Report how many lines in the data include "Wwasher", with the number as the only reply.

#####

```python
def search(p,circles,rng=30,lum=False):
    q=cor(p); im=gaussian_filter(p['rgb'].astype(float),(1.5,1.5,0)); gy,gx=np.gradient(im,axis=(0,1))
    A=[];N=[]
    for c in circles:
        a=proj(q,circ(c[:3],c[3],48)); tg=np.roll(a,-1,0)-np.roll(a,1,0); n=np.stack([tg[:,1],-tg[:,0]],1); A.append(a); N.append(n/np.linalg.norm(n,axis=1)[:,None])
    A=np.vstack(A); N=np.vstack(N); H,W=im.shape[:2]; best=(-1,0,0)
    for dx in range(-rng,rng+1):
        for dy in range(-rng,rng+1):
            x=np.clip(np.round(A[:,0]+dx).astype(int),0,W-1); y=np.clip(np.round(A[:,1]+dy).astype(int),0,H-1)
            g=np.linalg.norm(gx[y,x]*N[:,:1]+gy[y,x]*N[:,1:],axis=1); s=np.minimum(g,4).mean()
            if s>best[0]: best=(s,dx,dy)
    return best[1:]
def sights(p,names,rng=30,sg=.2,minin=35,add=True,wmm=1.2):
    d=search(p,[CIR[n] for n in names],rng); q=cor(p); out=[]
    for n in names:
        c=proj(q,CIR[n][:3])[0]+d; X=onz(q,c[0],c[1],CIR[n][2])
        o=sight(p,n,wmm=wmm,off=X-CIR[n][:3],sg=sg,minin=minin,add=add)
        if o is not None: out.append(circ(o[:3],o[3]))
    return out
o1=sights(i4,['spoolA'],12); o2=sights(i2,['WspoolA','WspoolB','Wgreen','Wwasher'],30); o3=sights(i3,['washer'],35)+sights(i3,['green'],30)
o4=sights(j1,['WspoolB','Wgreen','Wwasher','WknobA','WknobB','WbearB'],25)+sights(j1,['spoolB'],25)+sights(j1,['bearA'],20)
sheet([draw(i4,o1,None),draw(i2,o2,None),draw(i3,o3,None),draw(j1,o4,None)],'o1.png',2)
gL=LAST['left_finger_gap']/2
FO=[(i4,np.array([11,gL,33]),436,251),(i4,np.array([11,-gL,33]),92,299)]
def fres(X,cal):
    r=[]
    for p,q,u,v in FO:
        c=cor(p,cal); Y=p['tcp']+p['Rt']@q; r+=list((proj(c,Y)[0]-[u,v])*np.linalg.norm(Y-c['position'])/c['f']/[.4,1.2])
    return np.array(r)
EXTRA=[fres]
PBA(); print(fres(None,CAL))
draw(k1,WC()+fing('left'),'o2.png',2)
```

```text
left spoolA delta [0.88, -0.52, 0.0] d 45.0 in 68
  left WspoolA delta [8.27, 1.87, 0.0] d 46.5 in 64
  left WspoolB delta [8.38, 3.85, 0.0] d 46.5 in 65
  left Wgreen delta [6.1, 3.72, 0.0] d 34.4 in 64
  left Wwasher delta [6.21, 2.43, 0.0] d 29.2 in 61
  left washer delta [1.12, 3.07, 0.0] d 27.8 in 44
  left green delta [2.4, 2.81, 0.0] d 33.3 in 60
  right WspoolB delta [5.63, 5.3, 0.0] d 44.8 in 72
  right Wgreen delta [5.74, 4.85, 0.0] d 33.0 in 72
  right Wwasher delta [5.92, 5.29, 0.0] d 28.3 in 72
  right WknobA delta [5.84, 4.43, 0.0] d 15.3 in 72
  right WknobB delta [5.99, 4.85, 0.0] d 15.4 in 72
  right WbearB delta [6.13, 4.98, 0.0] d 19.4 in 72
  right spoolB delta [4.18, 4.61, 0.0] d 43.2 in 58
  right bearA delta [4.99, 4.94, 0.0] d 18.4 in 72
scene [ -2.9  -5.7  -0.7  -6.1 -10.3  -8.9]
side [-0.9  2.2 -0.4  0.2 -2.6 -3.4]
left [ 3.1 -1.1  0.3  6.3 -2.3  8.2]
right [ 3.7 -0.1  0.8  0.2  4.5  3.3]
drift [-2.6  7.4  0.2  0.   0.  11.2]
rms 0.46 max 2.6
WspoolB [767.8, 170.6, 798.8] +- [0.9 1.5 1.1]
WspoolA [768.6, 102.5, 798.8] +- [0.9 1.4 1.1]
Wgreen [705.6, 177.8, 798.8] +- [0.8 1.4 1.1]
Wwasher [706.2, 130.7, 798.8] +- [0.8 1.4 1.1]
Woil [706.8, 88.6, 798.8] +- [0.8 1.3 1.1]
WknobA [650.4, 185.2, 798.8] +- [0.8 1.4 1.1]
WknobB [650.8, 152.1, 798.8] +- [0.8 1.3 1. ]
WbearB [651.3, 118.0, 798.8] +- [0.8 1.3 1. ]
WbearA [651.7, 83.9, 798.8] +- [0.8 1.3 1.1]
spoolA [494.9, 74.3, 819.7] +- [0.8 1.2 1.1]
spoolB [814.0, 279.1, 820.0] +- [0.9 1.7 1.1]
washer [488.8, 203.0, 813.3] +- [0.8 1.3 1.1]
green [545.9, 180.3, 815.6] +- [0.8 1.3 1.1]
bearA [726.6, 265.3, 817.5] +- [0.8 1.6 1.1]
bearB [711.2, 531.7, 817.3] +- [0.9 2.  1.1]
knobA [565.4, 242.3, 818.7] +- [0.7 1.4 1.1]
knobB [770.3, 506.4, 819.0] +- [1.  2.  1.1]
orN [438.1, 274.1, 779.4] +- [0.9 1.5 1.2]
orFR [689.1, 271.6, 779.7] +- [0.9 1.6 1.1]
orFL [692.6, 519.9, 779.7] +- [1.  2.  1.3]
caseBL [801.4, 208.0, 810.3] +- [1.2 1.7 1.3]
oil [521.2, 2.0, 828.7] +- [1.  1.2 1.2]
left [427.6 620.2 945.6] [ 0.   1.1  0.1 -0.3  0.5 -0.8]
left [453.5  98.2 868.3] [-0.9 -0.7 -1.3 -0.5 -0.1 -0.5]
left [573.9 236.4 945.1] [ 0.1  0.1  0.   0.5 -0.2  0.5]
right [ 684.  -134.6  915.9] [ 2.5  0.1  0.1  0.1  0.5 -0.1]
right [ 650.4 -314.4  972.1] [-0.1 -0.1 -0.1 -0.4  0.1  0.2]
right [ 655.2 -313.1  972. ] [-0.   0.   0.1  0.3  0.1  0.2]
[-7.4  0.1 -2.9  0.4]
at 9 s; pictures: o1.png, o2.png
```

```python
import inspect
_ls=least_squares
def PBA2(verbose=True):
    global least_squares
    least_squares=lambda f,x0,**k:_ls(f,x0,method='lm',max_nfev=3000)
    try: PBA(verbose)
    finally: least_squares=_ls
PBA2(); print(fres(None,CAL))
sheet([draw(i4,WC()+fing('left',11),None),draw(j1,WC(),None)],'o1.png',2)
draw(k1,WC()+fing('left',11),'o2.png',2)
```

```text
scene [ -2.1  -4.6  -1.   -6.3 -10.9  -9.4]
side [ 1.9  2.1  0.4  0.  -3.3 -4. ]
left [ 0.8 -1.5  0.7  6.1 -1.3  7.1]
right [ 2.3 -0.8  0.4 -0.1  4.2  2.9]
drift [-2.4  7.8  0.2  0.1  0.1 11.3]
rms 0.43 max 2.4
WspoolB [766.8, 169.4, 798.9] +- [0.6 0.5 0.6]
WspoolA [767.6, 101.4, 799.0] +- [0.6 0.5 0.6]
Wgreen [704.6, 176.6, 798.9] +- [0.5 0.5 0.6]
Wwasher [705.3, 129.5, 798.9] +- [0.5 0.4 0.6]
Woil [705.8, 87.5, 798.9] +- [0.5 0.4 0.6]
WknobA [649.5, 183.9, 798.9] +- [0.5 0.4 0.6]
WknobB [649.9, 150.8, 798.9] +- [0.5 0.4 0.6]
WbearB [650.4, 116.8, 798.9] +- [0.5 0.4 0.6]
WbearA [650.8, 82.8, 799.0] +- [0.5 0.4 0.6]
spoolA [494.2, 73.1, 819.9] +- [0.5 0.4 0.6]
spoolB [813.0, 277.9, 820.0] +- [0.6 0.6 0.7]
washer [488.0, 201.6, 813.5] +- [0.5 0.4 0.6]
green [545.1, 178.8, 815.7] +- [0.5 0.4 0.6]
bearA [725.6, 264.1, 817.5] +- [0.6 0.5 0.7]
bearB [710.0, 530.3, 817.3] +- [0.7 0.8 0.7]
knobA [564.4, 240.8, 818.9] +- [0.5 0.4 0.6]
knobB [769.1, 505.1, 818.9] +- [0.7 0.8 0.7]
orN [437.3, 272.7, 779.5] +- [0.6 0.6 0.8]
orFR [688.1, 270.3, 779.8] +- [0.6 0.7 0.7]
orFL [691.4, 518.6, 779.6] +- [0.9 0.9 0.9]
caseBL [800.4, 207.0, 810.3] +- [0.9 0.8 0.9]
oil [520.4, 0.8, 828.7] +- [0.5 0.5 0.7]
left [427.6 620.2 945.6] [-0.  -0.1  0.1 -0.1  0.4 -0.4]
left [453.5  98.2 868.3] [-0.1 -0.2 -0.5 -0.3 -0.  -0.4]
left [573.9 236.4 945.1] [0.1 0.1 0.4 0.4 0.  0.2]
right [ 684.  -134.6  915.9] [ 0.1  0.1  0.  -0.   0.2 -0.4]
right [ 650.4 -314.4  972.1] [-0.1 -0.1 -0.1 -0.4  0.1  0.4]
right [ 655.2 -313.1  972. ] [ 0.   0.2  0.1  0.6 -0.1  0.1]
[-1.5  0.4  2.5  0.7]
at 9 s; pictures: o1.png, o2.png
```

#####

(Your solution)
6